Al imperio corporal le ha llegado la hora de la serenidad. 

La forma última, quizá la más depurada pero en todo caso la absolutamente obligatoria, del valor.


jueves, 2 de abril de 2015

Candor

Esta mañana se me ha aparecido como un fantasma antiguo la palabra candor. Dudo que los jóvenes de hoy la usen, hasta sospecho que muchos ni siquiera la conocen. Pese a todo es una palabra hermosa, sobradamente merecedora de no ser olvidada.

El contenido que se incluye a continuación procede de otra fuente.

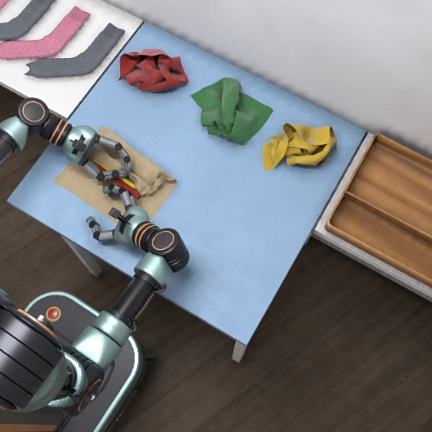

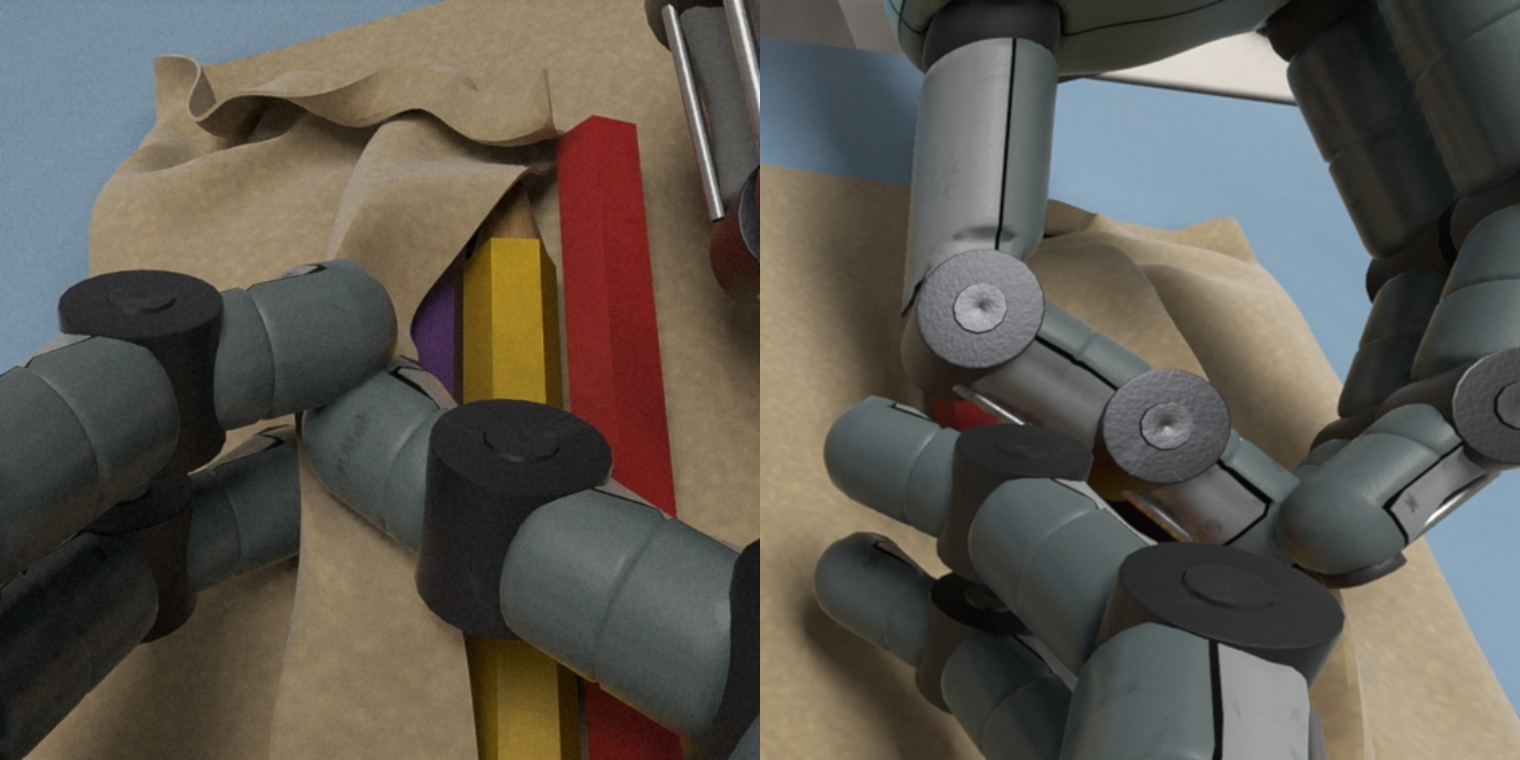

Enseguida me he acordado de Henri Rousseau, al que llamaron el Aduanero, aquel pintor francés de finales del XIX que reinventó la pintura naif, es decir, ingenua, candorosa.

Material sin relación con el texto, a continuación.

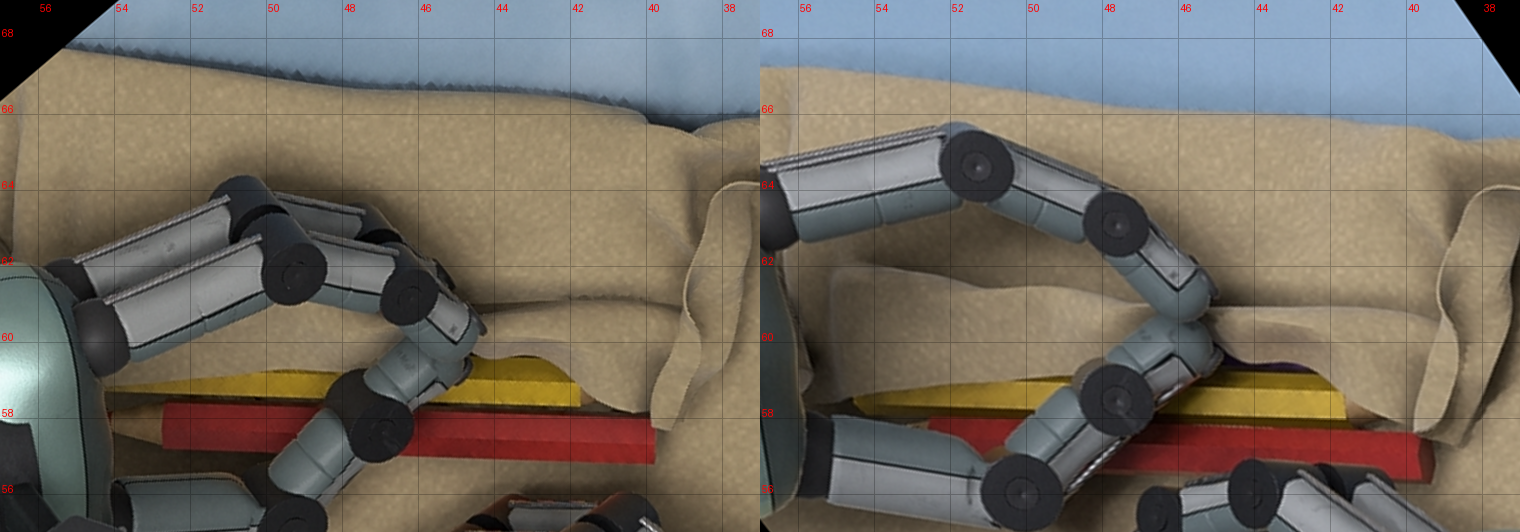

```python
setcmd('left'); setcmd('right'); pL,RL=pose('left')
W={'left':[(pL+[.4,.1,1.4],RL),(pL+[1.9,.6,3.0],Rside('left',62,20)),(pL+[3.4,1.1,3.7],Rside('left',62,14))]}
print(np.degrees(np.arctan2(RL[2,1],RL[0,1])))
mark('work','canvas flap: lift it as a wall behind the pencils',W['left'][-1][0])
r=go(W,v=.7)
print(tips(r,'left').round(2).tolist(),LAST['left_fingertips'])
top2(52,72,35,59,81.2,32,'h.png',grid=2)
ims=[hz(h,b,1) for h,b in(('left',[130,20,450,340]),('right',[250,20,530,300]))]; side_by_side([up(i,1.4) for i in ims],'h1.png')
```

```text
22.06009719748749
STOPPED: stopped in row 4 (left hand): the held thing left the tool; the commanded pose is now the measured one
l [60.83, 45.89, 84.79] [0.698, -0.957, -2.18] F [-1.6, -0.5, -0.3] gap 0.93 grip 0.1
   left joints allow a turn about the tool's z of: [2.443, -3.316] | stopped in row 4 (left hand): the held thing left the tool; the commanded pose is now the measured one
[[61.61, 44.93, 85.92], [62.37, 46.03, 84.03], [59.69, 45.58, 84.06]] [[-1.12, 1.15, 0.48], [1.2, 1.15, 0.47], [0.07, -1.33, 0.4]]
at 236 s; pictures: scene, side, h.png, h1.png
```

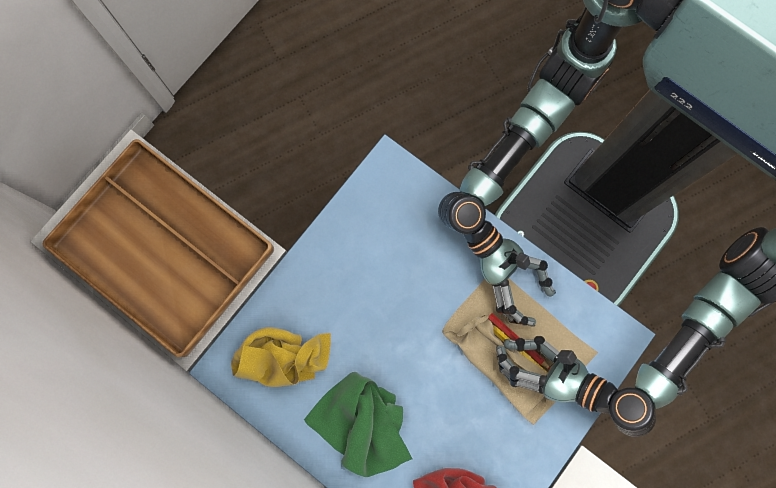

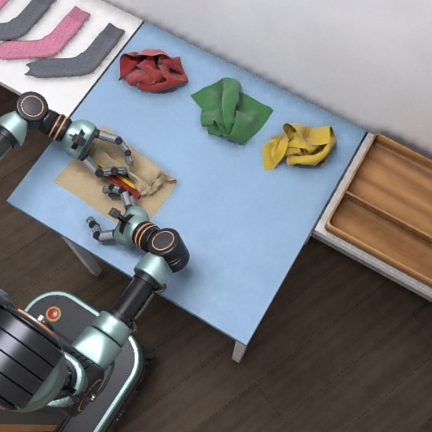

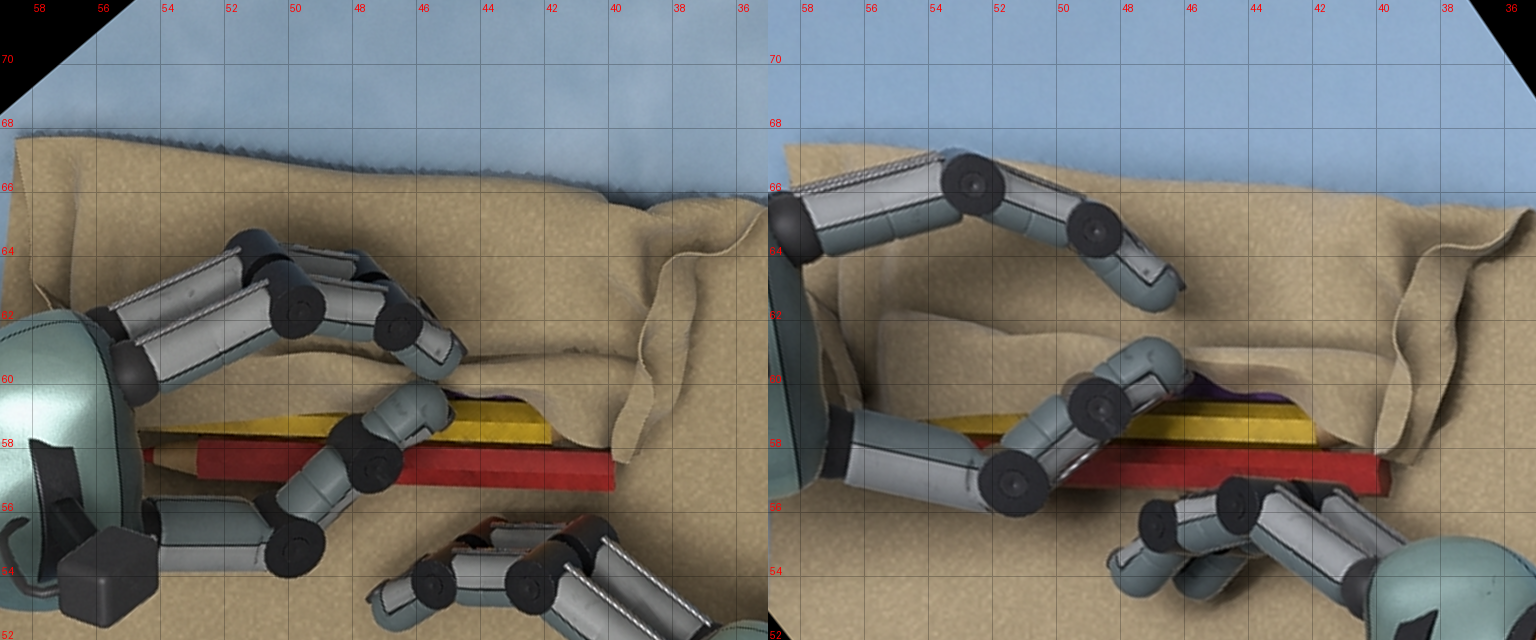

Henri Rousseau.- El sueño (1910).- MOMA, New York
"El Sueño" es quizá la obra maestra de Rousseau, la culminación de su arte, también la última que pintó, cuando tenía 66 años, poco antes de morir. Hombre de origen pobre y vida pobre, que no conoció sino un éxito parcial muy al final de sus días, al que muchos denostaron precisamente por lo naif de su obra, su carencia de perspectiva y de técnica, se mantuvo sin embargo siempre fiel a su estilo, sin ceder nada de sus ingenuas y a la vez extraordinarias pretensiones. La contemplación de una pintura como ésta te llena de un placer tranquilo, por su sencillez pero también por la riqueza armoniosa de sus colores y de sus formas botánicas y animales, tan sencillas y a la vez tan precisas.

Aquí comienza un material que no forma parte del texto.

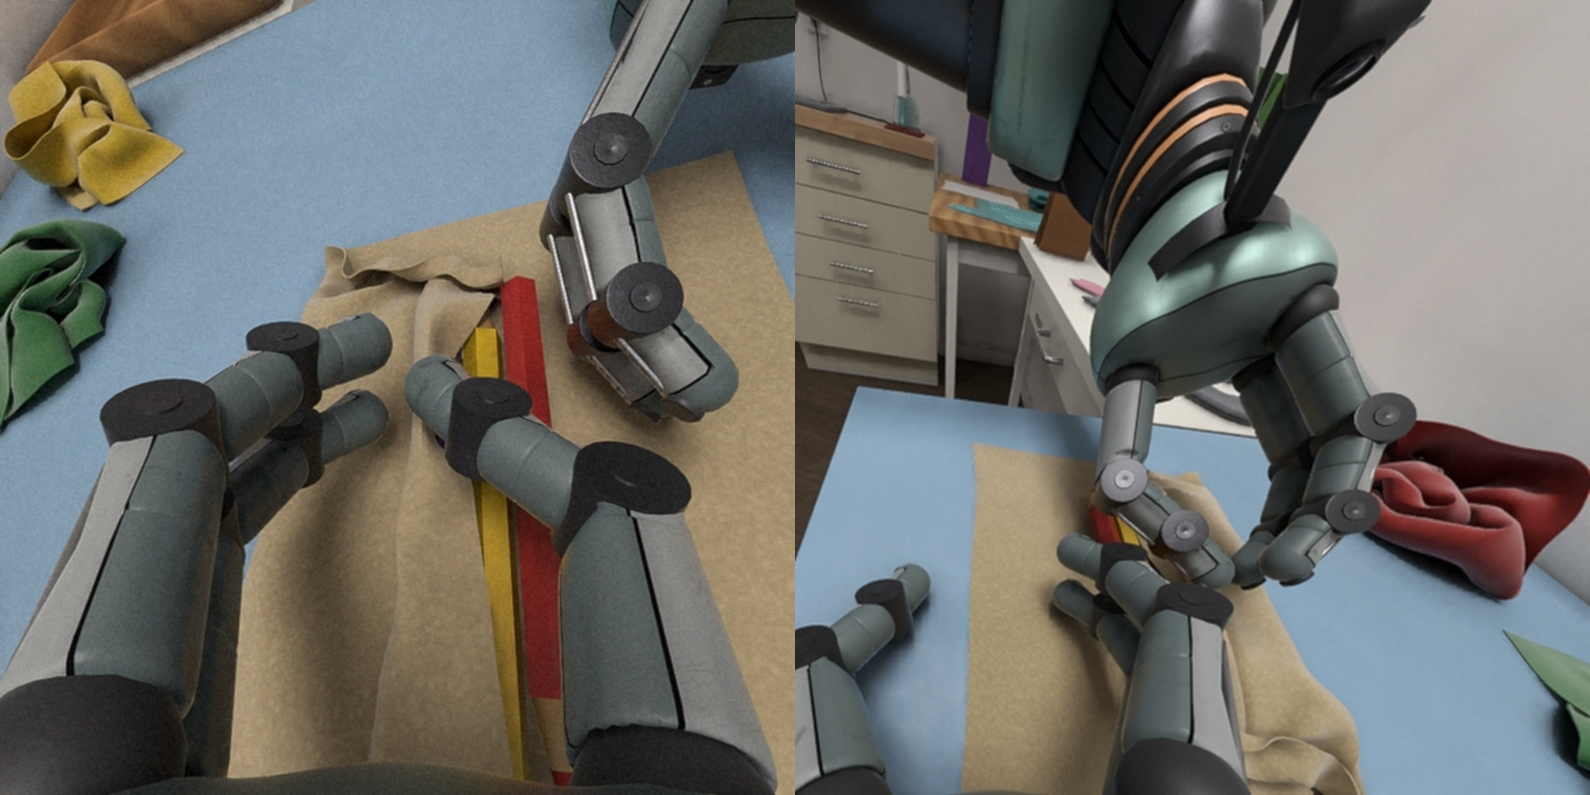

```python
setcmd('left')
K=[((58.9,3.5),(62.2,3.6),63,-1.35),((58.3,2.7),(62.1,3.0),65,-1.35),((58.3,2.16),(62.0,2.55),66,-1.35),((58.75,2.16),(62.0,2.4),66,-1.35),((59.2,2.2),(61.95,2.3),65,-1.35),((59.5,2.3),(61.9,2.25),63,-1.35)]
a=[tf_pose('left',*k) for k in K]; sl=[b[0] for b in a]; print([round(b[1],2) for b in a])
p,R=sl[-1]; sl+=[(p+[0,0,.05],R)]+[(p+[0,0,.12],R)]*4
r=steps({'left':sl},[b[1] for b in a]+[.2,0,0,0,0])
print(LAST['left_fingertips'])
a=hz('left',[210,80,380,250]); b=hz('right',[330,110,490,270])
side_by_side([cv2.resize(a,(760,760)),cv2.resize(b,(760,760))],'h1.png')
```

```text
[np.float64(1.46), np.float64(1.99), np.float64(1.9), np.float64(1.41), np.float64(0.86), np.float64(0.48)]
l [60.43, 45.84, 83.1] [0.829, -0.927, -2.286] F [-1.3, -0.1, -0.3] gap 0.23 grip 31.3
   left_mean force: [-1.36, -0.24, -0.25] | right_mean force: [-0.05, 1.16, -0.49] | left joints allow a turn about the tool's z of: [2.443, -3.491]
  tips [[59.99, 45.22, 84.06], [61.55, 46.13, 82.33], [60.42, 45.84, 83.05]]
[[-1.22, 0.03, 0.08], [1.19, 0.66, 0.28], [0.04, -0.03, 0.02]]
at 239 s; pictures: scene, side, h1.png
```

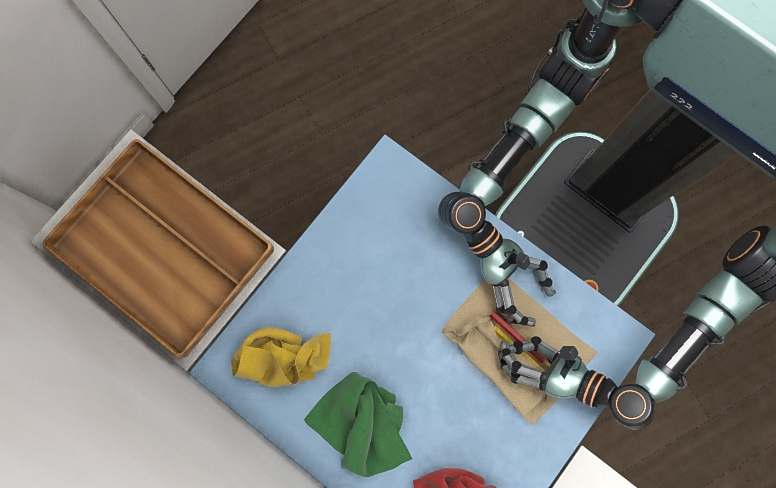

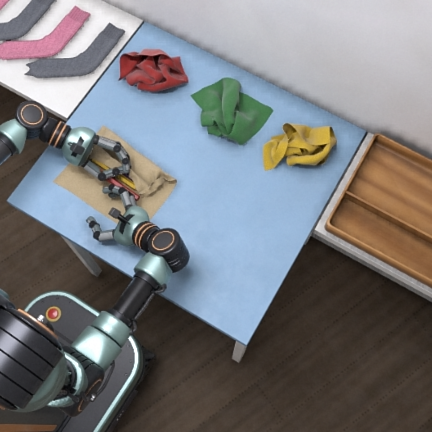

La mujer, que es sin duda la protagonista del cuadro, ocupa sin embargo una posición lateral, hasta en esto es humilde el artista. Y es en ella donde el cuadro pone de manifiesto la esencia honesta del candor. Estando desnuda como la naturaleza a la que quiere introducirnos,  no oculta sus dos largas y nada silvestres trenzas, ni mucho menos el hecho de que está tumbada en un sofá, lo más doméstico y urbano, lo menos campestre, que uno pueda imaginarse. Porque el candor es no solo luminoso e inmaculado, sino también, quizá sobre todo, honesto.  

La palabra candor tiene un doble significado: ingenuidad, inocencia, por un lado, y extrema claridad, luz sin mancha, por otro. Representa pues aquello que la inocencia tiene de inmaculado. Desde esta perspectiva, parecería que solo podrían manifestarse como candorosos aquellos humanos que son todavía niños y que por su corta edad tienen en blanco el cuaderno de sus agravios, decepciones y fracasos.

Rousseau testimonia que no es así. Que en cualquier ser humano, joven o viejo, por magullado que esté su ánimo a causa de las heridas del tiempo, hay siempre un territorio interior donde puede habitarlo el candor.

Un candor éste del viejo que solo puede ser una mezcla de inocencia y honestidad, más pasivo que activo, puesto de manifiesto sobre todo en la mirada tranquila con la que ve todo lo que lo rodea.